WFE proposed 6 key principles for Crypto trading infrastructure
In a bid to address ongoing concerns and challenges within the cryptocurrency trading landscape, the WFE published a comprehensive report titled “Promoting Sound Marketplaces – DeFi/CeFi, Crypto Platforms & Exchanges”, in September 2023.
Drawing upon the collective wisdom of regulated market infrastructures, the report outlines six key principles aimed at promoting secure and reliable crypto trading environments. These principles, based on proven regulatory frameworks from established market infrastructures, offer a roadmap for governments and regulators to foster crypto industry growth while safeguarding investors and ensuring transparent and fair markets.
The nascent cryptocurrency industry has been marred by controversies and notable collapses, underscoring the need for regulatory clarity and market integrity. The WFE report seeks to bridge the gap between traditional financial markets and the burgeoning world of digital assets. It emphasizes that while Decentralized Finance (DeFi) has brought innovation to financial products, crypto trading platforms (CTPs) often lack the decentralization they claim, which introduces certain risks.
The WFE’s recommendations are as follows:
Segregation of Market Infrastructure: The report suggests that CTPs should segregate market infrastructure functions where applicable, such as limiting CTPs from trading their own books or engaging in activities that conflict with their customers’ interests.
Orderly Market Operation: To maintain market integrity, CTPs should establish systems and controls to address broader risks, including abusive trading practices.
Adequate Financial Resources: CTPs must maintain sufficient financial resources to withstand expected operational stress events, ensuring uninterrupted market functioning.
Best Execution Compliance: Facilitate compliance with best execution requirements to ensure fair treatment of market participants.
Enhanced Listing Standards: The report recommends strengthening listing standards to enhance market robustness and protect investors.
Governance and Management Requirements: CTPs should adhere to appropriate governance and management standards to ensure operational efficiency and accountability.
Centralized exchanges vs. Decentralized exchanges
A recent research paper published by WFE, titled ‘A review of crypto-trading infrastructure,’ delved into how traditional exchanges are interacting with the evolving landscape of crypto-trading platforms across various jurisdictions.
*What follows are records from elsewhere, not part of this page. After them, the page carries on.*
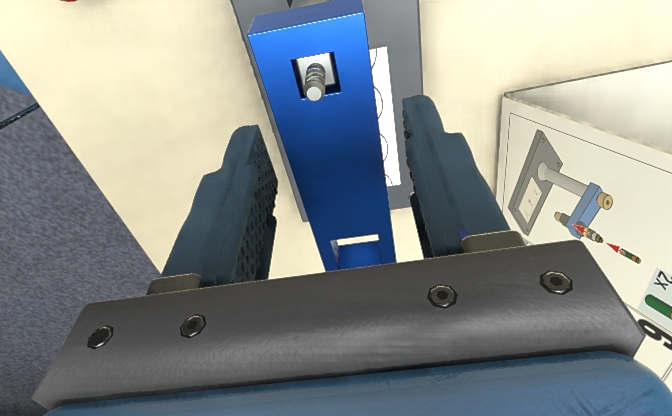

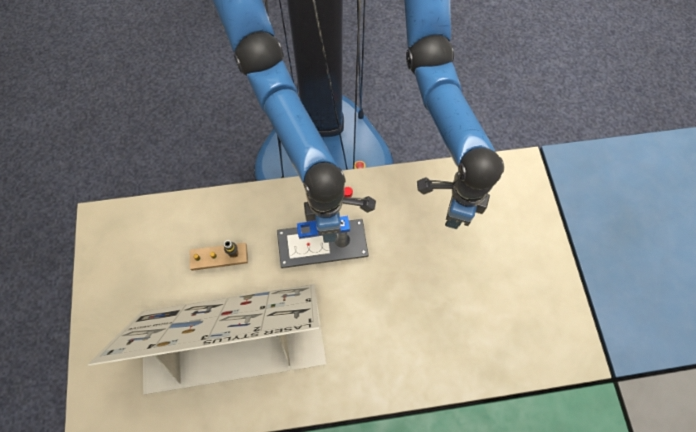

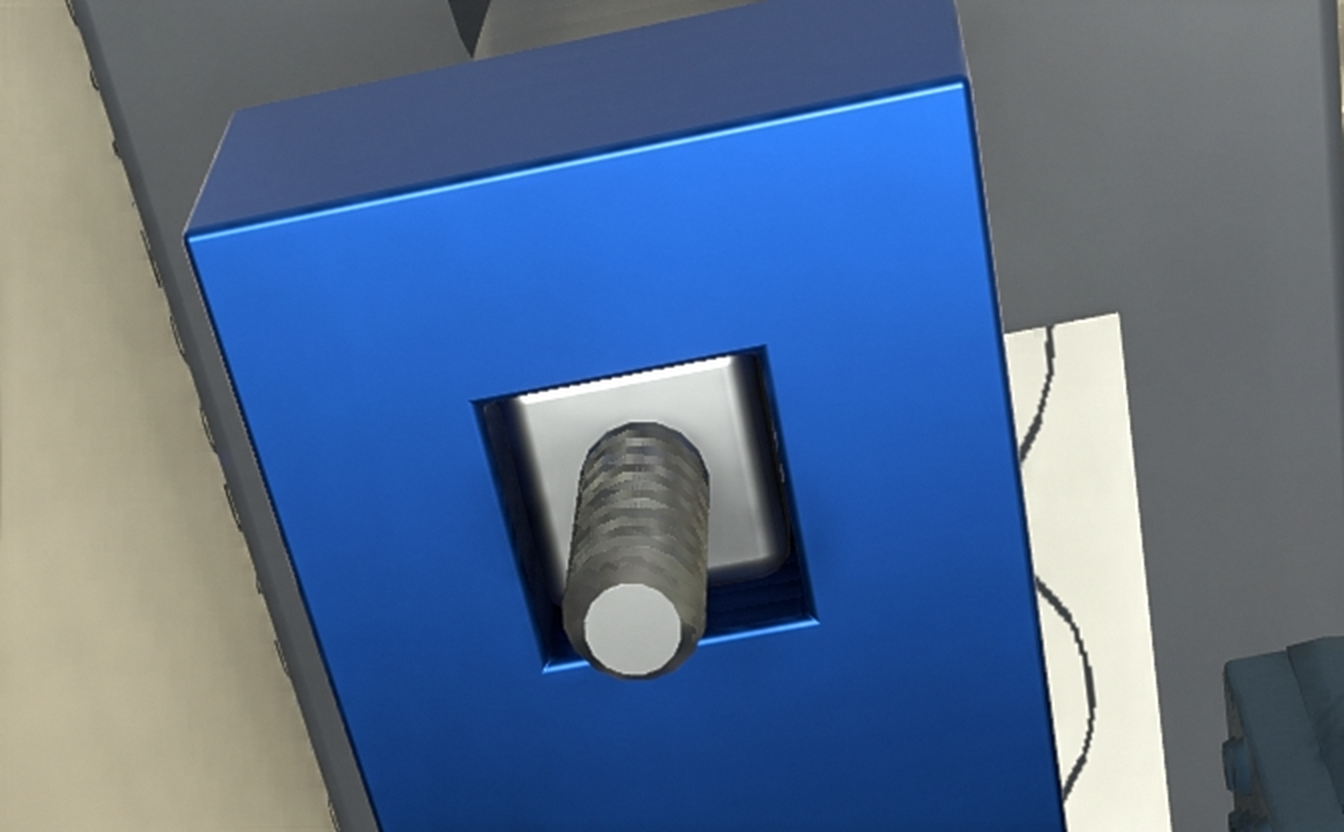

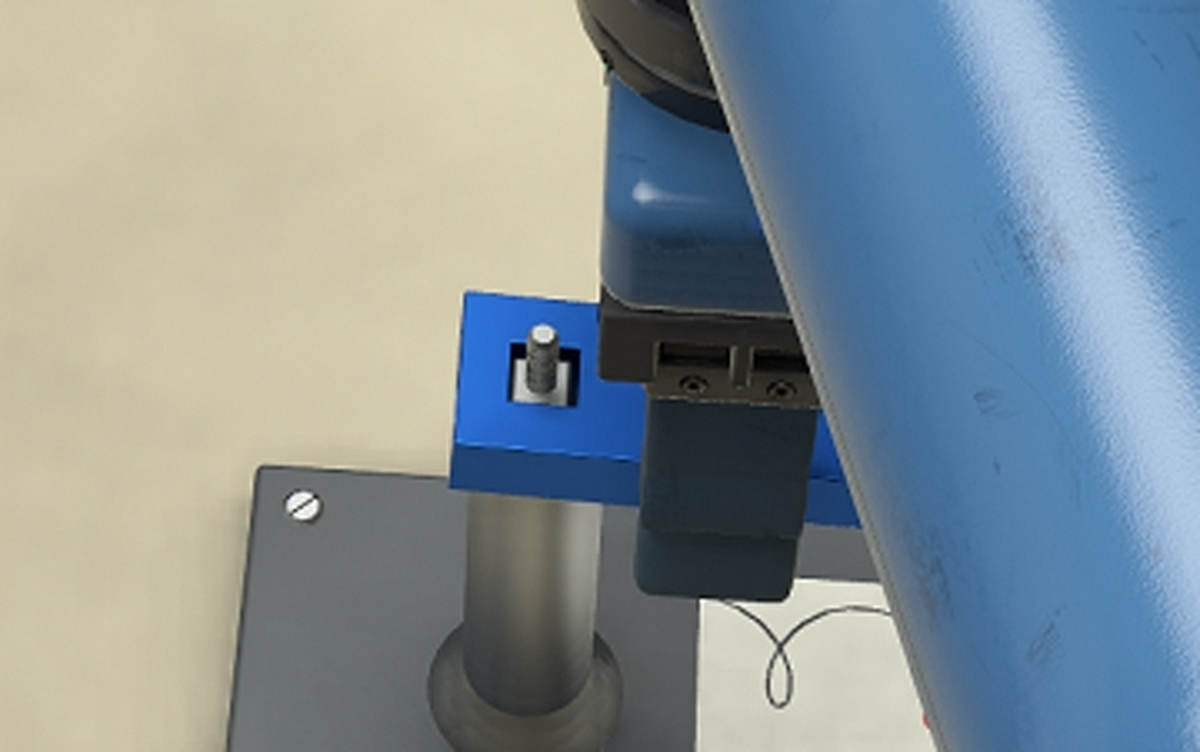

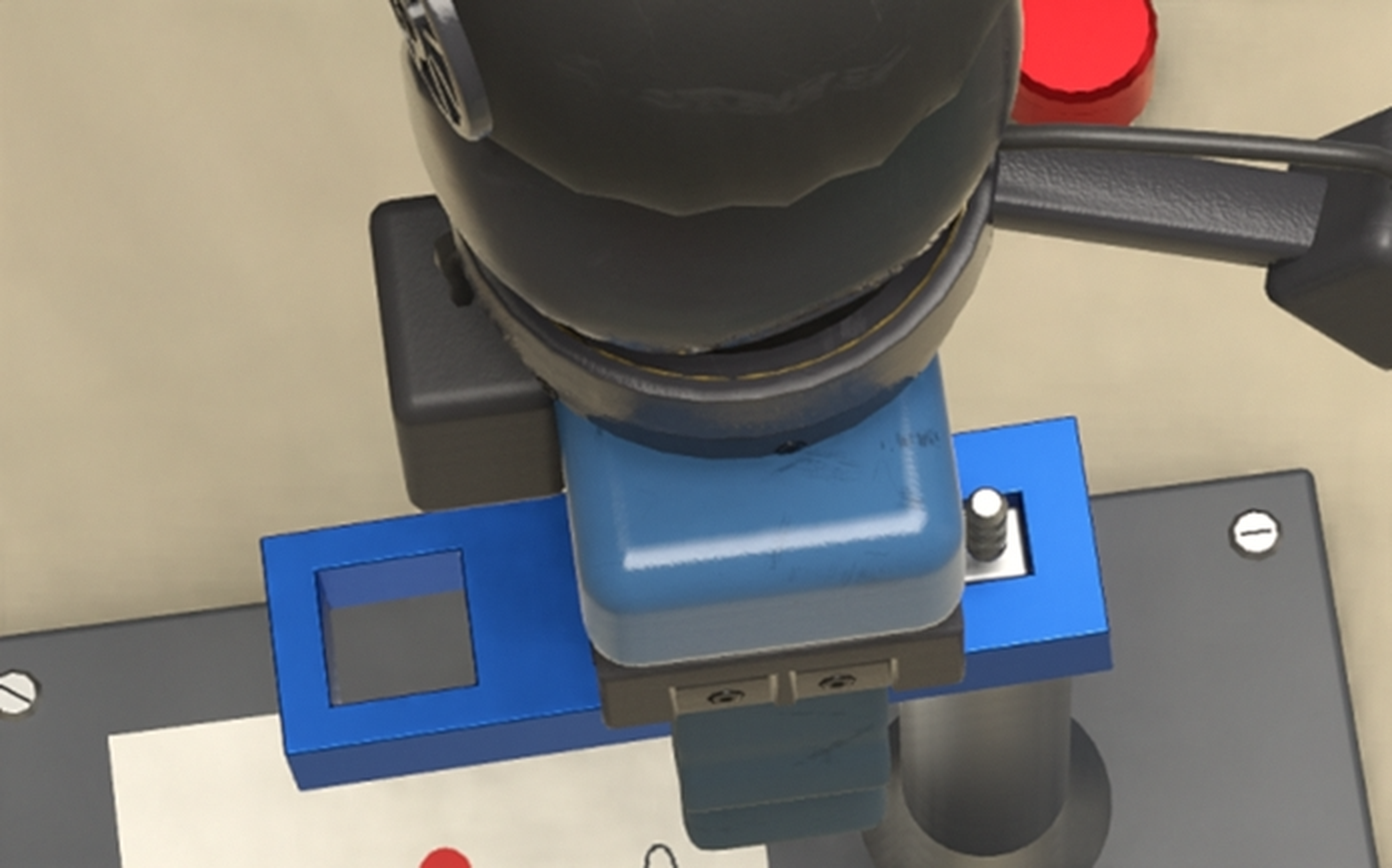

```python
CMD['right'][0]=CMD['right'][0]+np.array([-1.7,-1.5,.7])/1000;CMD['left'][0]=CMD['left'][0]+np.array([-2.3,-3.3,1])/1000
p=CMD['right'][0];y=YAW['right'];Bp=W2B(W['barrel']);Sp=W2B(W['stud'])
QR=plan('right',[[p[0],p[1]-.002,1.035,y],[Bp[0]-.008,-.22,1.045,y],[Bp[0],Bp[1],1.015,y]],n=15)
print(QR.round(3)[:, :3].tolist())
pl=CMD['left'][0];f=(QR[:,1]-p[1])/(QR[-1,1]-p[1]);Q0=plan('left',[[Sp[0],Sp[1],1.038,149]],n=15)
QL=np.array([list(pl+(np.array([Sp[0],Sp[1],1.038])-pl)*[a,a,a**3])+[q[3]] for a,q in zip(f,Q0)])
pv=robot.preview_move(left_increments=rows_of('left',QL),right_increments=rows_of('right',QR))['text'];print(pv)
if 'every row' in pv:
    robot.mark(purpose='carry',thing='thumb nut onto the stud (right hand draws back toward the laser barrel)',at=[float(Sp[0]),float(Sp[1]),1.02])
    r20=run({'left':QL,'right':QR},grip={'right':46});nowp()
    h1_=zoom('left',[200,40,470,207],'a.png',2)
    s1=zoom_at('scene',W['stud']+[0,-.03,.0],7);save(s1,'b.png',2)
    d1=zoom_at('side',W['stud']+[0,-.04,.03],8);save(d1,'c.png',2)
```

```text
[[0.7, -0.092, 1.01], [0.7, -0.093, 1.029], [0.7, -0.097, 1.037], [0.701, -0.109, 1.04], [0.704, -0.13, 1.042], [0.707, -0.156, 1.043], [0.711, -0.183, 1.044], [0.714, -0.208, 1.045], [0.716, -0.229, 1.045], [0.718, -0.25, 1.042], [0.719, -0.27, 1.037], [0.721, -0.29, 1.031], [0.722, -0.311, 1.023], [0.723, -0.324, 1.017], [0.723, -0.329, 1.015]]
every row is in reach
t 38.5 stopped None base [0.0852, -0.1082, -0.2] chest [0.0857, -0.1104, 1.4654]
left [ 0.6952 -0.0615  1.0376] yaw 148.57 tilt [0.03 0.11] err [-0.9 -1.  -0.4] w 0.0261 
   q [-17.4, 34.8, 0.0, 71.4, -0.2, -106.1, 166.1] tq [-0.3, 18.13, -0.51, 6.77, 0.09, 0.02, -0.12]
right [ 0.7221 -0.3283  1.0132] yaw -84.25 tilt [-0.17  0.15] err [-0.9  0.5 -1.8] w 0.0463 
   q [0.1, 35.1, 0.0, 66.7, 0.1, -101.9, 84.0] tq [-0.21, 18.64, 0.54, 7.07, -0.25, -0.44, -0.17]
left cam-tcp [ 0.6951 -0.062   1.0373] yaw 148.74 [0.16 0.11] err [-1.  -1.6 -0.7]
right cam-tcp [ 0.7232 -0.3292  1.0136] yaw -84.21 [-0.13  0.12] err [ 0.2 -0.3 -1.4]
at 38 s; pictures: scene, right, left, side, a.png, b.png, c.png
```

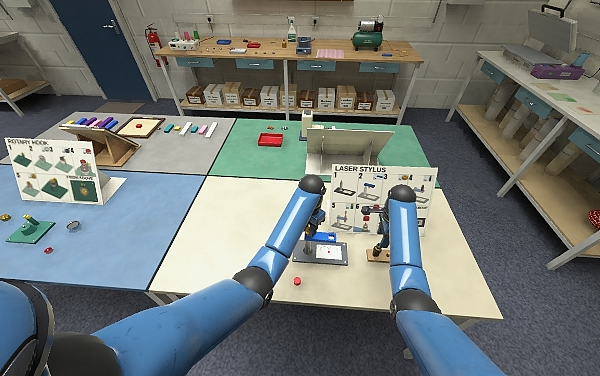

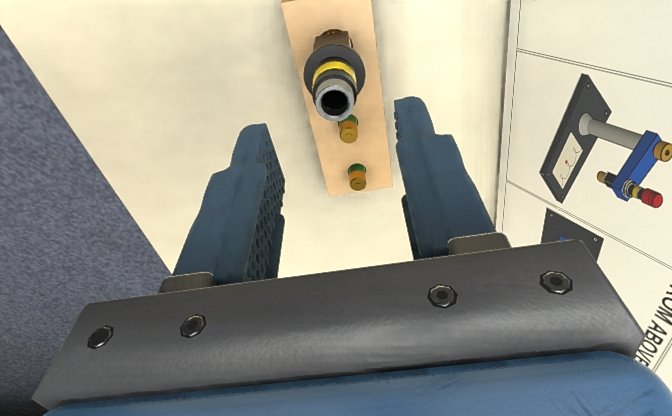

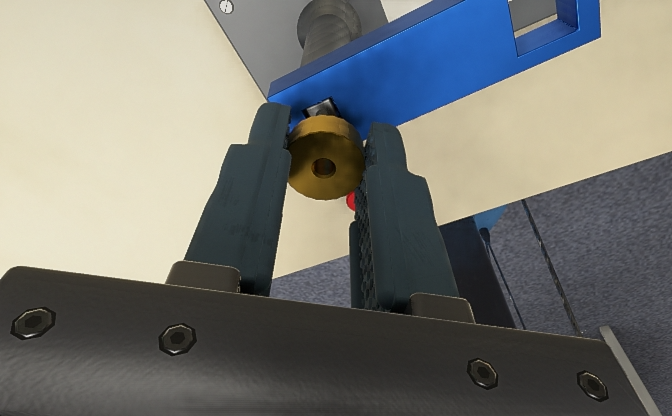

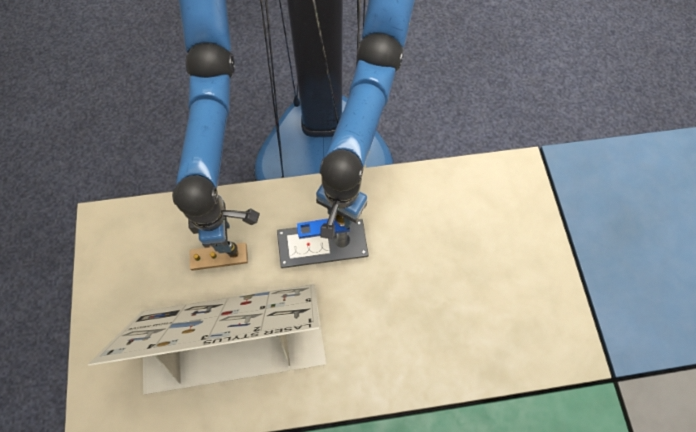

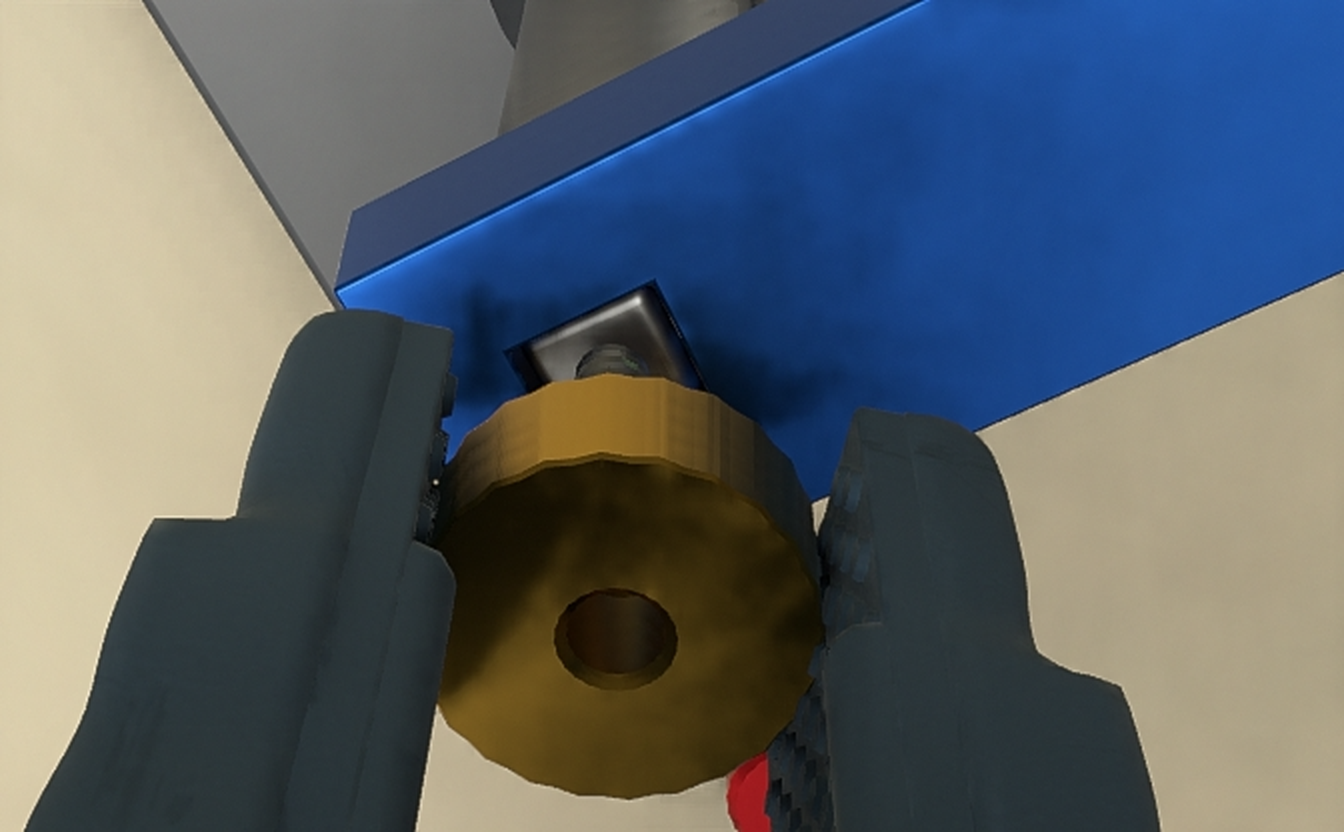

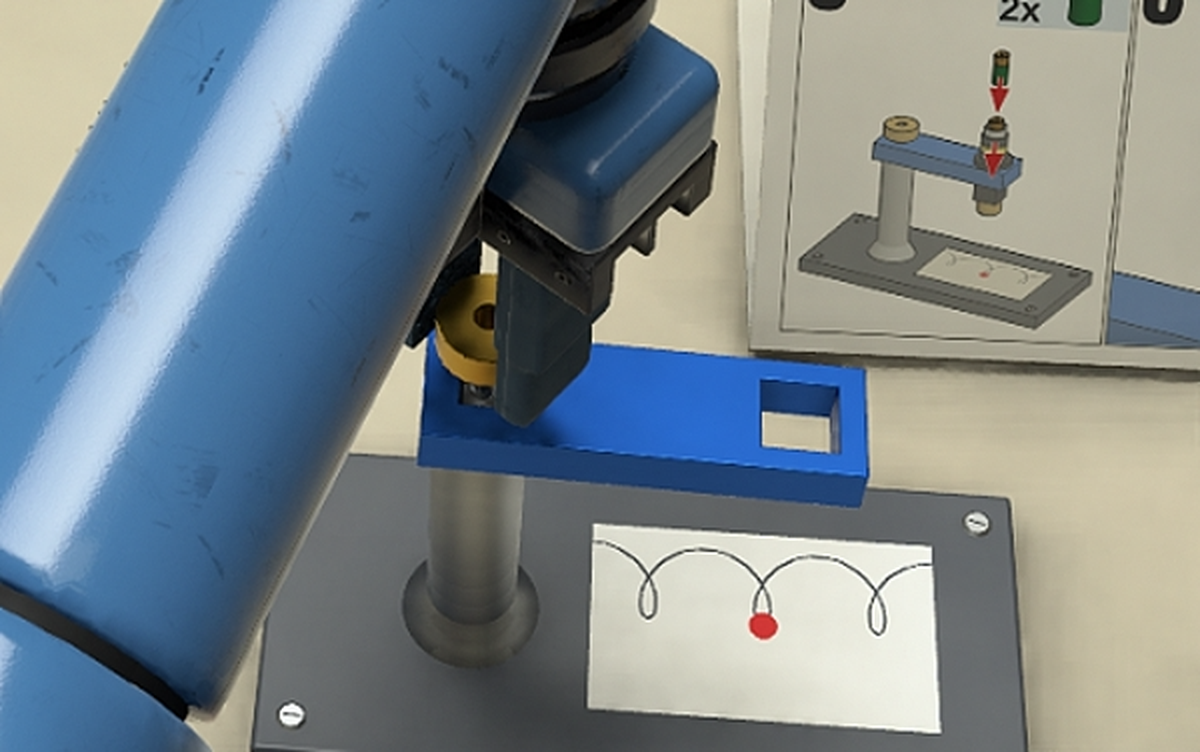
It explores the opportunities and challenges posed by these technologies and how regulated exchanges are responding. This includes the establishment of regulated crypto-trading exchanges and the provision of crypto-related services.
The cryptocurrency market has largely operated without the stringent standards applied to traditional financial markets, often lacking regulatory oversight. This research underscores how this environment has created opportunities for illicit financial activities and the potential consequences for market integrity and investor protection.
The study also delves into the implications of differing model designs between decentralized platforms (DEX) and centralized platforms (CEX) on liquidity provision, price discovery, and asset custody. Furthermore, it evaluates the potential impact of these differences on fundamental aspects of financial market regulation, such as anti-money laundering, prudential regulation, investor protection, and financial stability.
In today’s world, there are over 500 cryptocurrency trading platforms worldwide, with many of them also facilitating the trading of various crypto-assets and offering related products and services.
The rapid development of these platforms, their reliance on technological innovations, their lack of regulatory authorization and transparency, and the volatile nature of cryptocurrencies have raised numerous questions and concerns about the quality and stability of these markets and their potential implications for mainstream finance. Regulators are closely scrutinizing how to regulate these markets effectively to balance innovation and investor protection.